One further word of caution. Jesus tells us to be careful what we say because we will be held accountable for every word that we say. Our words are here to stay. They are eternal in their existence, and we will be judged by our words.
A woman developed a very serious throat condition. The doctor prescribed medication, but told her that her vocal cords needed total rest – no talking for six months! With a husband and six children to care for, it seemed an impossible order, but she cooperated. When she needed the youngsters, she blew a whistle. Instructions became written memos, and questions were answered on pads of paper she had placed around the house. The six months passed, and after she recovered, her first comments were quite revealing. She said that the children had become quieter and then remarked, “I don’t think I’ll ever holler again like I used to.” When asked about the notes, she replied, “You’d be surprised how many, written hastily, I crumpled up and threw into the waste basket before I gave them to anyone to read. Seeing my words before anyone heard them had an effect that I don’t think I can ever forget.”
Before you say anything, ask:
T – Is it true?
H – Is it helpful?
I – Is it inspiring?
N – Is it necessary?
K – Is it kind?
Not only must what we say be true, but it must be spoken in love. How many words have you said in your lifetime that should have never been uttered? How many times should you have given a word of encouragement and you remained silent?

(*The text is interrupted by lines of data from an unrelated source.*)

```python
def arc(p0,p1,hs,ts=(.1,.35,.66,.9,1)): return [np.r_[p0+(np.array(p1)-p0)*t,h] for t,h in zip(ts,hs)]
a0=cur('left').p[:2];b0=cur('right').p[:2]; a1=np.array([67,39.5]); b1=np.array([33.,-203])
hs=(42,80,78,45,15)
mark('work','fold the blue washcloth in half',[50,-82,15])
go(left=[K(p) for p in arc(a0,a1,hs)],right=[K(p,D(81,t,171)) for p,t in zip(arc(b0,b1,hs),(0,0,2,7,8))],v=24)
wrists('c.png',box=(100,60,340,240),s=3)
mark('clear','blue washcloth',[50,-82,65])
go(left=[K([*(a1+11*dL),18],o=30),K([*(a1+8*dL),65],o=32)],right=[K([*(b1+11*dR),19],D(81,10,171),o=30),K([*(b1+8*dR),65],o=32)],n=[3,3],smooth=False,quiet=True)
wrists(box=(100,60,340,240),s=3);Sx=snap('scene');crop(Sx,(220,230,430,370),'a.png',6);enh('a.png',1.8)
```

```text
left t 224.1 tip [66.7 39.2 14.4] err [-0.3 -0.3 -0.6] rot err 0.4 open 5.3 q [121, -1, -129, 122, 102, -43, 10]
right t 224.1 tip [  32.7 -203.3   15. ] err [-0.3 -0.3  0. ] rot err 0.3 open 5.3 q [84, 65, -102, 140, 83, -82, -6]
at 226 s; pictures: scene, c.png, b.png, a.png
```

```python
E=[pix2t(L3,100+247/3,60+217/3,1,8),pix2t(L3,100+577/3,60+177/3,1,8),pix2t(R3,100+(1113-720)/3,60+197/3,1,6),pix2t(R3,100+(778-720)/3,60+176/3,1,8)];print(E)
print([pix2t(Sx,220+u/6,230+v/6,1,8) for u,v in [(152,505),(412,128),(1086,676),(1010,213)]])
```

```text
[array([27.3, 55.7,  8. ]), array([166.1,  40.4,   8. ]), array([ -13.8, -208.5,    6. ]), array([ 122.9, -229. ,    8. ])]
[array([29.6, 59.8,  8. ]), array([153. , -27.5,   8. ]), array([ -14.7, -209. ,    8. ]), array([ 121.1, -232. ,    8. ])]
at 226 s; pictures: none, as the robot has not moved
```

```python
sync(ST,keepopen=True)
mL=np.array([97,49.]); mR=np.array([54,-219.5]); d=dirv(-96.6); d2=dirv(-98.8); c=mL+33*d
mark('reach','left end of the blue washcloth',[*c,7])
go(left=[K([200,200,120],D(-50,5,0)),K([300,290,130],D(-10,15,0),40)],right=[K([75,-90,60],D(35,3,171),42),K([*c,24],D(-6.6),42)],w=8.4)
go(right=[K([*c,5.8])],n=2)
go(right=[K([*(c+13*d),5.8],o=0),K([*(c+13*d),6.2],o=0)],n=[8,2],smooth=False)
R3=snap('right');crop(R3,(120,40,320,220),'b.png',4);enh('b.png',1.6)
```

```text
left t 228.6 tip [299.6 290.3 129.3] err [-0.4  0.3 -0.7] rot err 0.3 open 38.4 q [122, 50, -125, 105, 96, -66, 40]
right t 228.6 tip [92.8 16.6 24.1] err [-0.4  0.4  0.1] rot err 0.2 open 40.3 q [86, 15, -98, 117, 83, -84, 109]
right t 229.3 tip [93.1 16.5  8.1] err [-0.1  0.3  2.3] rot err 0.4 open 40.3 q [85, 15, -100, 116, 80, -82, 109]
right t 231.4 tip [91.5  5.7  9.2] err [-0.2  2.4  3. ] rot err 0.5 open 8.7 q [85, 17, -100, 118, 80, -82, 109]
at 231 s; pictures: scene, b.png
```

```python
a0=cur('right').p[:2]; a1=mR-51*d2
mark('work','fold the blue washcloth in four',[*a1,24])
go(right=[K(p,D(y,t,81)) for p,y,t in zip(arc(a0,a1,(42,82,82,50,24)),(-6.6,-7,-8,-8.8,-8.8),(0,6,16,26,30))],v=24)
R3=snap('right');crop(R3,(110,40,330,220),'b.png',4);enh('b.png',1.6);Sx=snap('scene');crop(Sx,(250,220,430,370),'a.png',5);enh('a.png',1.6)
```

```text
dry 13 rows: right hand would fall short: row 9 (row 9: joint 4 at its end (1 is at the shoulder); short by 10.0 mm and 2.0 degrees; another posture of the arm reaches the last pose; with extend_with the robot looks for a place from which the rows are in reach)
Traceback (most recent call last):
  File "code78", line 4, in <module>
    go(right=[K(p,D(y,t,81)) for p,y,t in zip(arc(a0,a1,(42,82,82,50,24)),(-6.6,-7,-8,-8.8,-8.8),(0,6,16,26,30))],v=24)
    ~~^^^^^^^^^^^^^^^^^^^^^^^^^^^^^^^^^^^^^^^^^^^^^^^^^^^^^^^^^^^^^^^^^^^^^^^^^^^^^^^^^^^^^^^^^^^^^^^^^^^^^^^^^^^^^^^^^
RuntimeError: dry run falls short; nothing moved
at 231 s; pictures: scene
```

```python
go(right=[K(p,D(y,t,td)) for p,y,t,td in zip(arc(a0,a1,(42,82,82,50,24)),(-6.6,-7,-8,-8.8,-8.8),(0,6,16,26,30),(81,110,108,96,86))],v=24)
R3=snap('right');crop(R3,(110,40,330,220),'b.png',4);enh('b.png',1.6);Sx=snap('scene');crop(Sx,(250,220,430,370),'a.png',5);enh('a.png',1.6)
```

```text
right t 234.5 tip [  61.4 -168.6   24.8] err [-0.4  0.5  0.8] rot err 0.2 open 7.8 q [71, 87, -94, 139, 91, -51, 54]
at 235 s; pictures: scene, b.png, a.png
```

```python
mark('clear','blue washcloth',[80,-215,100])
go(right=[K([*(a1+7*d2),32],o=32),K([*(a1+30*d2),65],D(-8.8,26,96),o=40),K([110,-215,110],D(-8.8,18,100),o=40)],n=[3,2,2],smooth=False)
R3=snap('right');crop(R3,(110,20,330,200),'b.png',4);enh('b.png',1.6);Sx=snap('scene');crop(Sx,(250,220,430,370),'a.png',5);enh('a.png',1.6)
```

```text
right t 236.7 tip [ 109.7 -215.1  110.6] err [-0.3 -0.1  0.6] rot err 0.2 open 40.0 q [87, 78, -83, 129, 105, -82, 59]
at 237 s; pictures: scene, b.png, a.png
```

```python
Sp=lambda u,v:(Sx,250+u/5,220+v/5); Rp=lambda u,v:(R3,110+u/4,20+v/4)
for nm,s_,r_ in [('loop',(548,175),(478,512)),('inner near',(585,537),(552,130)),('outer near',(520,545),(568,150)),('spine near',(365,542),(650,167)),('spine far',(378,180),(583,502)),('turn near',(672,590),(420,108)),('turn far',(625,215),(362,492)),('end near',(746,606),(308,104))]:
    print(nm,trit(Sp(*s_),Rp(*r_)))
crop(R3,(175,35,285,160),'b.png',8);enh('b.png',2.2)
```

What about last week alone? Did you utter unfit words to your spouse, your children, your students, your co-workers?
In closing, let me be confessional. Last week on vacation, Jordan, my middle daughter, and I were loading the car for our final trek home. Three thousand miles, 30 hours in the car, six hours on the airplane, and six different beds. Guess I was a grumpy tease. I said to Jordan, “You’re as useless as a white crayon.” Jordan looked up and replied, “Yesterday you told me I wasn’t worth shooting.”
Jordan knows I love her. Jordan knows I was teasing. But when I forgot my harsh words, interestingly enough, Jordan remembered.
Oh God, help us to measure our words.